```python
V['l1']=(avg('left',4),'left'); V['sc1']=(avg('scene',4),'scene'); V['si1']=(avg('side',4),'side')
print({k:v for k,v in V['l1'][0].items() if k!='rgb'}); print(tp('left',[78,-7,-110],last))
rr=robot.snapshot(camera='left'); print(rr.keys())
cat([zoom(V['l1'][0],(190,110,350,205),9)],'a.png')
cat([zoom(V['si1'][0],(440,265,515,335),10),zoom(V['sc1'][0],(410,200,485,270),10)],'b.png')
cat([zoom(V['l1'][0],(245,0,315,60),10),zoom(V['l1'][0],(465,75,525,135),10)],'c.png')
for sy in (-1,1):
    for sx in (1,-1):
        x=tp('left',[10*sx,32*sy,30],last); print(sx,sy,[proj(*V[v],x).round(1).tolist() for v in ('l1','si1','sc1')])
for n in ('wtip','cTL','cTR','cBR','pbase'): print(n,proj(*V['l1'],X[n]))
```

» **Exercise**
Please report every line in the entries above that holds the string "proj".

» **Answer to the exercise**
        x=tp('left',[10*sx,32*sy,30],last); print(sx,sy,[proj(*V[v],x).round(1).tolist() for v in ('l1','si1','sc1')])
for n in ('wtip','cTL','cTR','cBR','pbase'): print(n,proj(*V['l1'],X[n]))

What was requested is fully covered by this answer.